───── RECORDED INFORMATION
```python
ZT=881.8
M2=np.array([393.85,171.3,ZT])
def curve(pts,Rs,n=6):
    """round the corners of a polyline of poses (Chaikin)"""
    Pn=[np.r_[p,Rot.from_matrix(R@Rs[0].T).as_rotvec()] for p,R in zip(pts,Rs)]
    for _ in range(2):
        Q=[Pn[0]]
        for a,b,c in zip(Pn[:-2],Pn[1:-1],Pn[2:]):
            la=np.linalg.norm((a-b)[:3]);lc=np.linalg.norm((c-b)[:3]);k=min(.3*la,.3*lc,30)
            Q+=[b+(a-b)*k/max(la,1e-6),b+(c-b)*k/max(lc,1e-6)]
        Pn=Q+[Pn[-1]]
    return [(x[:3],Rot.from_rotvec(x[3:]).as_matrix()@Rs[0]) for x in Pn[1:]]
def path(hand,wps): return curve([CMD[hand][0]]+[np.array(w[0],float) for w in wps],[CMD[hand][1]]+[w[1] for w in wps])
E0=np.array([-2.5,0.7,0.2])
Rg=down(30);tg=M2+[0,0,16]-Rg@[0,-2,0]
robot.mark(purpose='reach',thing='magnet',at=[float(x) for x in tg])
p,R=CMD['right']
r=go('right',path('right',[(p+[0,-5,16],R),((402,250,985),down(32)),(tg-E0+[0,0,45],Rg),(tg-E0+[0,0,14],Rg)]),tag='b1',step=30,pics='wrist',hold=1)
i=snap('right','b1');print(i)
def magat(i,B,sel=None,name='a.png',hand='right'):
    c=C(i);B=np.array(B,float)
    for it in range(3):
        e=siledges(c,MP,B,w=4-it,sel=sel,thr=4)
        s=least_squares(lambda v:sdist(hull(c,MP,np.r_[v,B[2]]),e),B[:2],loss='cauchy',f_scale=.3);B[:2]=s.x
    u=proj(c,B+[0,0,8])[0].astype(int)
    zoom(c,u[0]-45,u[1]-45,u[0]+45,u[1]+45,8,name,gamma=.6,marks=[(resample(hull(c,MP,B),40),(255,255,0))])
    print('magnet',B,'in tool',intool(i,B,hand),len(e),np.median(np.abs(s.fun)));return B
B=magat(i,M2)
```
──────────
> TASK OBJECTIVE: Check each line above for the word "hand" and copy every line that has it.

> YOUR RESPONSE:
def path(hand,wps): return curve([CMD[hand][0]]+[np.array(w[0],float) for w in wps],[CMD[hand][1]]+[w[1] for w in wps])
def magat(i,B,sel=None,name='a.png',hand='right'):
    print('magnet',B,'in tool',intool(i,B,hand),len(e),np.median(np.abs(s.fun)));return B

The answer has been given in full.